Of course, the one-child policy also plays a role here. Health problems like Down syndrome and cerebral palsy are not usually life threatening. In fact, many children with these problems can lead full, long lives. It is true, though, that many face insurmountable odds and will never be “normal.” Many of these children will not be able to marry, have their own children, or have successful careers. Families are not going to spend time, money, and other resources on a “useless” child. The sooner a sick child is out of the family, the sooner they can work on having a healthy child.

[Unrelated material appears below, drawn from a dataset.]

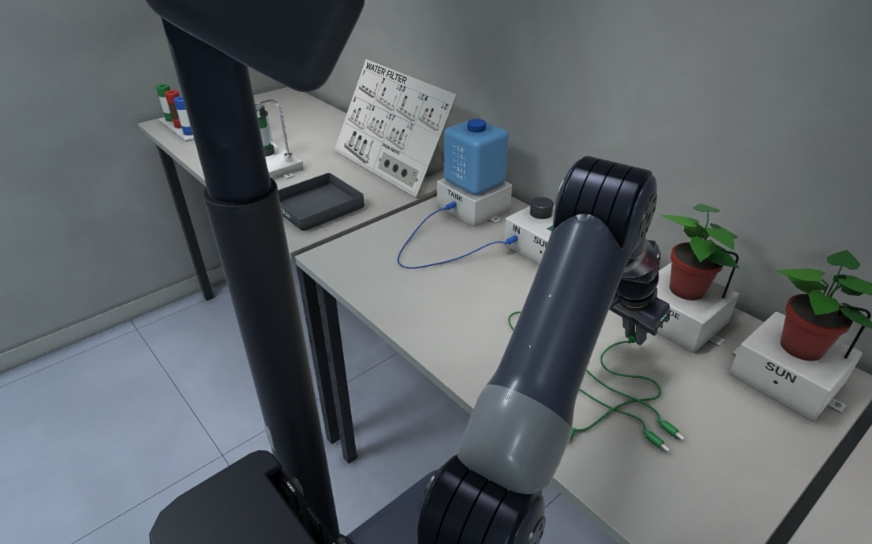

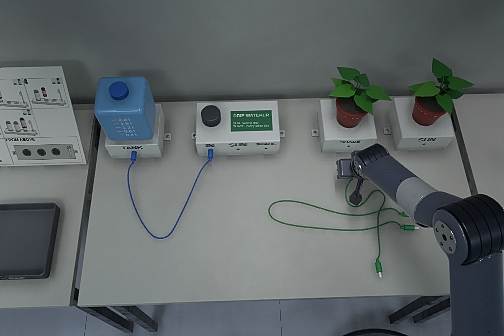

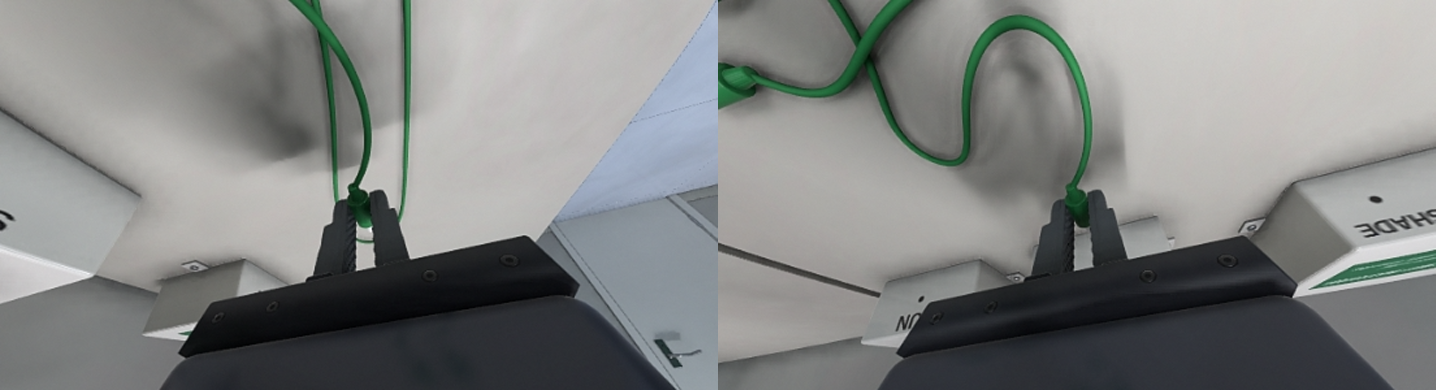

I know it sounds cruel. It would be so easy to blame parents who abandon their children and criminalize them. But parents who abandon their children in China are also victims. They are victims of a heartless bureaucracy that values money over human beings. In America or England or any other developed nation, the idea of abandoning a child because it is sick, or even dying, seems unimaginable. Many parents will spend every cent they don’t have just to spend one more day with their precious baby. But China is not a developed country. For all its shopping malls, western hospitals, and skyscrapers, it is still a developing nation where people eek by the best way they know how. It is easy to vilify these parents, but they truly have no choice.

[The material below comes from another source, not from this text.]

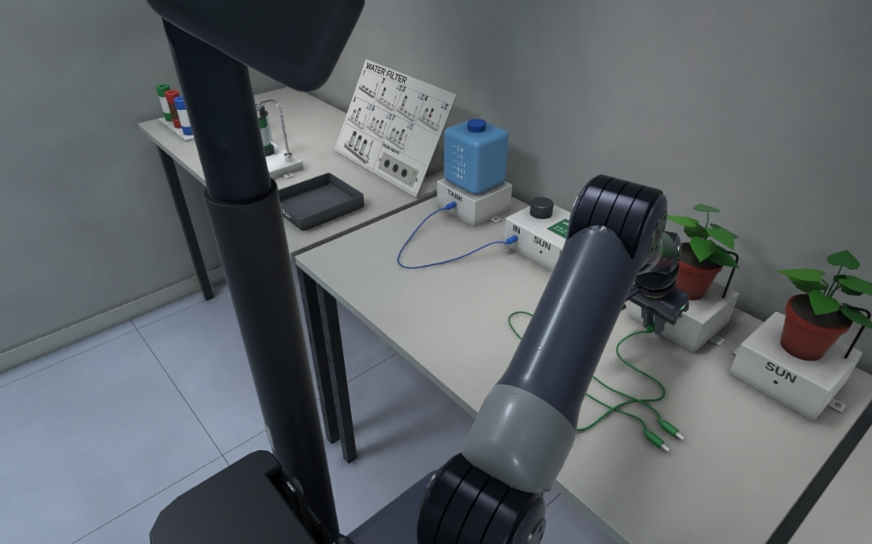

This is why the baby hatches must stay open. Until China completely overhauls its healthcare system, creating one that gives families financial and emotional support, and the one-child policy is ended, babies will continue to be abandoned. Better they be abandoned in a safe baby hatch than a trashcan.

  • Zen my Ass

    I would say sex-education, free condom distribution, legal abortion, consulting for everybody. It sounds sci-fi considering the current status-quo, but less prudery and more honesty when dealing whit sex related issues will definitively help.

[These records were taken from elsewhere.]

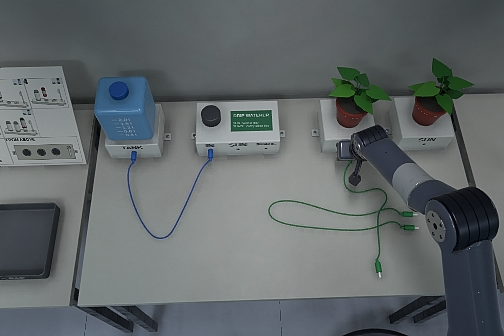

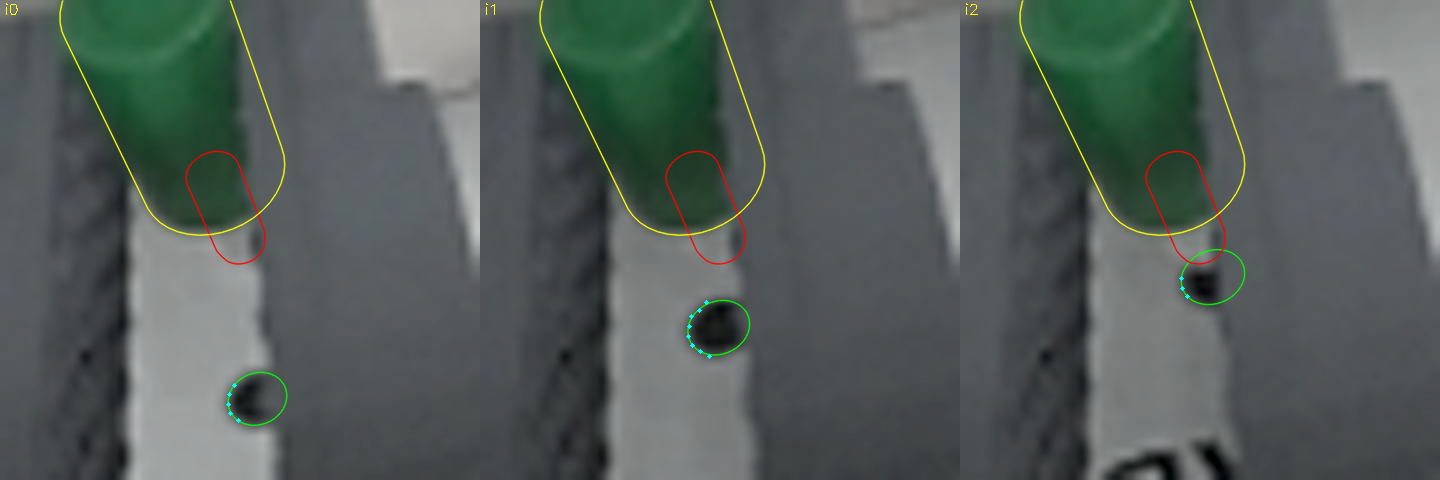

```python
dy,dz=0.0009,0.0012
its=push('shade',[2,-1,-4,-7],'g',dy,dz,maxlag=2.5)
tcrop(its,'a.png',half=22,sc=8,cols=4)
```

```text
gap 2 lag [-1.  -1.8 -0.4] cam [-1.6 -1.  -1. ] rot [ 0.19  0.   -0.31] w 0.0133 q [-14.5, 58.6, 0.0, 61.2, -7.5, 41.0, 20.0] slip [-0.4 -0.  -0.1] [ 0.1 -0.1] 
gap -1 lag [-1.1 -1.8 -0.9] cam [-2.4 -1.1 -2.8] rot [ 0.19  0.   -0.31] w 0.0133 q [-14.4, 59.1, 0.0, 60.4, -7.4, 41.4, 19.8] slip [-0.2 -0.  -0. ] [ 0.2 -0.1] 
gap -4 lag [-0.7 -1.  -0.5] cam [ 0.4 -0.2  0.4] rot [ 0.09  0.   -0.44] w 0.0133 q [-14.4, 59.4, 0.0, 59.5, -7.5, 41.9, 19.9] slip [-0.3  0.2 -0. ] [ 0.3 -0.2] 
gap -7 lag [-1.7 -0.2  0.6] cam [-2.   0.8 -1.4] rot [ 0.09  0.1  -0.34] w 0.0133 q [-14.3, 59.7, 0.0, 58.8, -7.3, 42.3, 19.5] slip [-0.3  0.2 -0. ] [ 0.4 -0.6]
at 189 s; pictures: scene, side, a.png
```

    • Absolutely. All of these things are important and could help with the problem of child-abandonment. It won’t take one of two things, but many measures in every strata of society from families, to schools, to government. Those are all long-term goals though, and small steps to prevent harm now, like having baby hatches, can alleviate some suffering in the meantime.

      PS, sorry I haven’t responded to some of your comments in the past. I didn’t realize that Disqus wasn’t sending me notices. Your comments are greatly appreciated!

      • Zen my Ass

        You’re welcome. Good blog, keep it up.

  • admin

    I’m using Bluehost. Highly recommended, partly because, yeah, it loads way faster over here than godaddy sites.

  • The problem is, in my opinion, a much larger cultural one. Not only are Chinese families reluctant to have girls, but they are not financially or culturally willing or able to look after disabled children. In Australia, there are services available to parents of disabled children, and there are ways for them to live a happy life – that is simply not an option here. Living in Shenzhen, I do not think I have seen any disabled people aside from those begging in Shekou. It requires an entire cultural shift from the whole country and that will take many many many MANY generations to occur.

    • I agree. In America, a family would never abandon a baby because it was sick or even dying. The family would do their best to provide for the child while they have it. It’s interesting to think that caring for a dying loved one is a privilege that many other people in the world do not have. Many chinese families just do not have the resources or support (emotionally or financially) to care for a sick child.